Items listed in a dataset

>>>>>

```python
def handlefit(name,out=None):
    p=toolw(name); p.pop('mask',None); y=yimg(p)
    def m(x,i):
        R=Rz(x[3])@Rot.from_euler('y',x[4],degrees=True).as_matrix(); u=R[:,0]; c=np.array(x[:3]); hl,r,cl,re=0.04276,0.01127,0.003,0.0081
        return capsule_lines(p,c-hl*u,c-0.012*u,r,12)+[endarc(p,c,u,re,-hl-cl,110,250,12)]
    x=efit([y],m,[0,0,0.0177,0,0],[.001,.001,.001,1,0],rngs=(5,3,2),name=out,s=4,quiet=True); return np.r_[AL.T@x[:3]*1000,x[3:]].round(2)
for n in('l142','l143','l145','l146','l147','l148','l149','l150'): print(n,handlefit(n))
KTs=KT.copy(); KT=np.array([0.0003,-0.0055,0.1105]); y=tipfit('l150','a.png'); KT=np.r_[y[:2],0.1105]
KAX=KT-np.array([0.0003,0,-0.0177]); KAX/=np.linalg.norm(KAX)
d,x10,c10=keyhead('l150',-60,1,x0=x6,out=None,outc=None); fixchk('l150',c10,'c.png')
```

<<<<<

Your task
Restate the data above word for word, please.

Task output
```python
def handlefit(name,out=None):
    p=toolw(name); p.pop('mask',None); y=yimg(p)
    def m(x,i):
        R=Rz(x[3])@Rot.from_euler('y',x[4],degrees=True).as_matrix(); u=R[:,0]; c=np.array(x[:3]); hl,r,cl,re=0.04276,0.01127,0.003,0.0081
        return capsule_lines(p,c-hl*u,c-0.012*u,r,12)+[endarc(p,c,u,re,-hl-cl,110,250,12)]
    x=efit([y],m,[0,0,0.0177,0,0],[.001,.001,.001,1,0],rngs=(5,3,2),name=out,s=4,quiet=True); return np.r_[AL.T@x[:3]*1000,x[3:]].round(2)
for n in('l142','l143','l145','l146','l147','l148','l149','l150'): print(n,handlefit(n))
KTs=KT.copy(); KT=np.array([0.0003,-0.0055,0.1105]); y=tipfit('l150','a.png'); KT=np.r_[y[:2],0.1105]
KAX=KT-np.array([0.0003,0,-0.0177]); KAX/=np.linalg.norm(KAX)
d,x10,c10=keyhead('l150',-60,1,x0=x6,out=None,outc=None); fixchk('l150',c10,'c.png')
```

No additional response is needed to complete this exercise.